Super-resolution microscopy has had a large impact on biological research, but it still has limitations in some applications. Edward Boyden and two of his graduate students, Fei Chen and Paul Tillberg, at the Media Lab and McGovern Institute at the Massachusetts Institute of Technology (MIT), were interested in mapping brain circuits. However, they found that imaging large three-dimensional (3D) biological specimens with nanoscale precision was very difficult using electron microscopy (EM) and conventional super-resolution imaging. “With EM you have to section into thin sections, and with optical microscopy many of the technologies either require very expensive equipment or they run very slowly,” says Boyden. He adds that, with EM, “you cannot see the molecular information.” For these reasons, Boyden and his team sought a new approach to enhance image resolution.

Their new method, called expansion microscopy (ExM), involves synthesizing a 'swellable' polymer network within a biological specimen, which enlarges the sample by roughly 4.5-fold. The enlarged sample can then be imaged using conventional microscopy with diffraction-limited resolution. After imaging, the image size is divided by the fold increase in sample size to effectively achieve super-resolution imaging with a spatial resolution of 70 nanometers.

ExM image of a portion of a mouse hippocampus showing neurons in green, synapses in blue and Homer1 in red. Image reproduced from Chen et al.1, AAAS.

The idea for ExM started as “sort of fantasy,” says Boyden, who was inspired by the work of the late Toyoichi Tanaka. Tanaka was a professor of physics at MIT who studied responsive polymers, or 'smart gels', which change their shape and size under different conditions. “[We] started playing with some of the varying molecules that [Tanaka] was playing with in the 1970s and 80s and found that it kind of worked,” Boyden recalls. “If you synthesize these swellable polymers inside a tissue, then you can add water and swell the tissue.”

However, despite the promising initial experiments, the researchers had to overcome several technical hurdles while developing ExM. “We could expand the tissue, but it would often crack because the natural molecules resist expansion,” says Boyden. To refine their strategy, they developed a new labeling approach that allowed specific proteins to be labeled and the fluorescent probe to be anchored to the polymer. Then, when water was added and the polymer expanded, the fluorescent probe was taken along with it. This labeling strategy allowed the researchers to digest structural components of the samples with proteases, facilitating smooth expansion of the specimens.

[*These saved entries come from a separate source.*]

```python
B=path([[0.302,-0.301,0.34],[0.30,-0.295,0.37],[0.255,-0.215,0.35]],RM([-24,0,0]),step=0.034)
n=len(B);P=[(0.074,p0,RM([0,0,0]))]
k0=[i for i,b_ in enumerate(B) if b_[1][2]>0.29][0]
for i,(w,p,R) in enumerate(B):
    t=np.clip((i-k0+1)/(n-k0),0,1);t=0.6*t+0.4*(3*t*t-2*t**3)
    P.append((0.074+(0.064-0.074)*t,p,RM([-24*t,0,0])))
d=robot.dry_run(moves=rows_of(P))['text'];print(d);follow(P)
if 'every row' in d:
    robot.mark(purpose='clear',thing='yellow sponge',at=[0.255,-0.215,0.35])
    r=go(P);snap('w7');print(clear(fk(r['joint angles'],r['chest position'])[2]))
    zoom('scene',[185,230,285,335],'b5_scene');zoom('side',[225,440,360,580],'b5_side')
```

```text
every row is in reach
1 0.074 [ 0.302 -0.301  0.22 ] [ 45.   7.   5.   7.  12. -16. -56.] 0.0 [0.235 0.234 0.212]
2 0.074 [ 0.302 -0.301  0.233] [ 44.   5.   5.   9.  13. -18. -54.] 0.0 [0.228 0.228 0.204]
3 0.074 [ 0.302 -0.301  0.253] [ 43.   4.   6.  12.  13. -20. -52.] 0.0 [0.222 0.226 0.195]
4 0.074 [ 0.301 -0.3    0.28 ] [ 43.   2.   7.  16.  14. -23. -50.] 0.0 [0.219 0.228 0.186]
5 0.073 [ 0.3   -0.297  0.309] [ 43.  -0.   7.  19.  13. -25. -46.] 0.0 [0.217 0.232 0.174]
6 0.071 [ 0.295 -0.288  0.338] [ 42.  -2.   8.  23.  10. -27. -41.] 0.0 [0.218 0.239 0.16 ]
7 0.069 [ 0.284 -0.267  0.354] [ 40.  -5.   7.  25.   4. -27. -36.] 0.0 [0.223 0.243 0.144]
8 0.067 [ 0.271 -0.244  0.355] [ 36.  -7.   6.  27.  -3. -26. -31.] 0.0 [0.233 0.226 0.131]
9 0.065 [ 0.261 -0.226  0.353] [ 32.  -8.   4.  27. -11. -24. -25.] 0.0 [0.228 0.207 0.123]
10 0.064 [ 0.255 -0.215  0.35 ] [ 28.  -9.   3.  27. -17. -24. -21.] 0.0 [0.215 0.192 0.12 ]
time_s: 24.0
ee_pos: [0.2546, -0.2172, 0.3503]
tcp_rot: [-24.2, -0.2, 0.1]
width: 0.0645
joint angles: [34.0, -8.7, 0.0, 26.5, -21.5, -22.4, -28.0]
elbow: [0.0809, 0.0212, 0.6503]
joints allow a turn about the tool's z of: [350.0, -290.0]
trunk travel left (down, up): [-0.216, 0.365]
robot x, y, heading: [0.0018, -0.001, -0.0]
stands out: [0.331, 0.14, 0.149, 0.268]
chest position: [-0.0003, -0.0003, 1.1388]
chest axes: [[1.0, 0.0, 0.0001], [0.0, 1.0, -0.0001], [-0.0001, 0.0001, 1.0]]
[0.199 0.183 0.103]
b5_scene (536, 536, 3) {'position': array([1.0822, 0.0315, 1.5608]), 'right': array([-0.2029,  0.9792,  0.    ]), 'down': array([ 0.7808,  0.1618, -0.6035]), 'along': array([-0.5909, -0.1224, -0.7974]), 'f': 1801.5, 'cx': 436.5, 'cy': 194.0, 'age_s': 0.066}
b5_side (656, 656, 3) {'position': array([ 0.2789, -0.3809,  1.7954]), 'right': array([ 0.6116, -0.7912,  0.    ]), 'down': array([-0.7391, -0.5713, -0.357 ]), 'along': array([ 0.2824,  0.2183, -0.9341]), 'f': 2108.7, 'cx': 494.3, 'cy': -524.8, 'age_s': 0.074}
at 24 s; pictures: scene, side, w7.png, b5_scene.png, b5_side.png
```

Boyden notes that for ExM to be useful as a biological imaging technique, it has to be homogeneous and predictable. His team numerically validated the distortion associated with swelling by comparing pre- and post-expansion samples by imaging microtubules and clathrin-coated pits in mammalian cells grown in culture both pre- and post-expansion using confocal microscopy. This showed that distortion was very low.

Next, they compared their ExM results to super-resolution structured illumination microscopy (SR-SIM) data. In side-by-side comparisons of the same samples imaged with SR-SIM (pre-expansion) and ExM, they saw that ExM achieved better resolution. For microtubules, ExM allowed individual microtubules to be distinguished that were not resolvable in the SR-SIM images.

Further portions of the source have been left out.